Saat para pria itu meneriakkan Jai Shri Ram (salam Tuhan Ram) berulang kali, perempuan itu berdiri tegak, meneriakkan “Allahu Akbar” (Tuhan Maha Besar). Dalam video terlihat pula, pihak otoritas sekolah mengawal perempuan berjilbab itu pergi.
Larangan Hijab Dikecam Dunia
Sebanyak 57 negara anggota Organisasi Kerja Sama Islam (OKI) mengkritik larangan pelajar perempuan Muslim mengenakan hijab di sekolah-sekolah negara bagian Karnataka, India.
OKI yang bermarkas di Jeddah, Arab Saudi, menggambarkan dirinya sebagai suara kolektif dunia Muslim. Terutama didukung oleh Arab Saudi dan Uni Emirat Arab (UEA). OKI juga memiliki Pakistan di antara anggotanya.

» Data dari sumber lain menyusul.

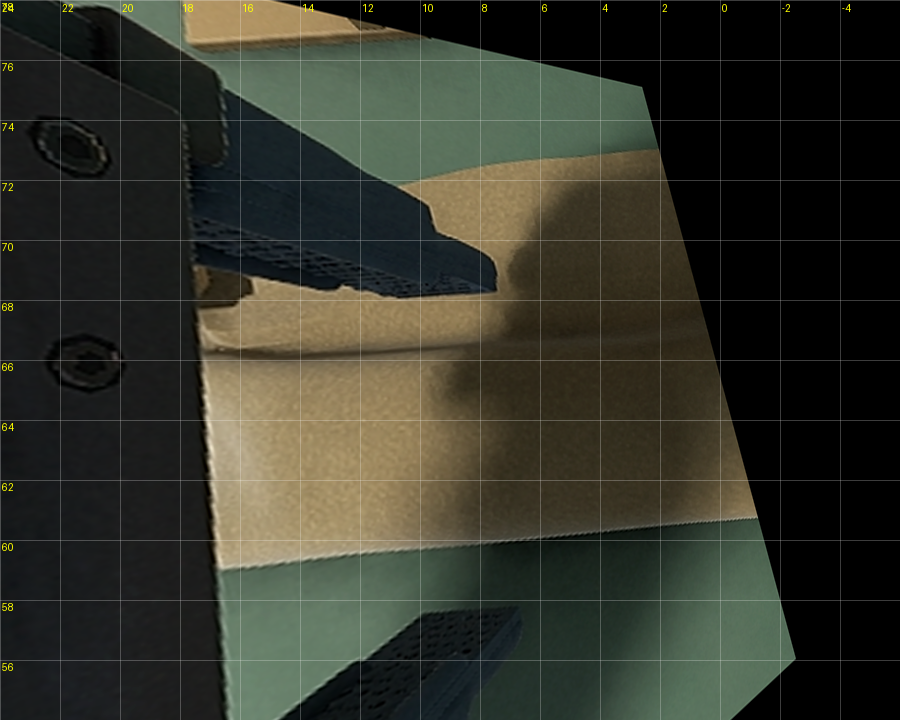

OKI mendesak lembaga internasional seperti Perserikatan Bangsa-Bangsa (PBB) untuk mengambil langkah-langkah untuk memeriksa dugaan penganiayaan terhadap umat Islam di India.
Perselisihan soal larangan hijab yang sedang berlangsung di Karanataka, India, juga menarik kritik dari Rashad Hussain, Duta Besar AS untuk Kebebasan Beragama Internasional (IRF).
Hussain mencuit di Twitter dengan menyebut bahwa larangan tersebut melanggar kebebasan beragama. Selain itu, akan menstigmatisasi dan meminggirkan perempuan dan anak perempuan.
Senada dengan Hussain, Menteri Luar Negeri Pakistan Shah Mahmood Qureshi mengatakan hal serupa. Shah Mahmood menyebut keputusan larangan hijab sebagai kebijakan yang menindas.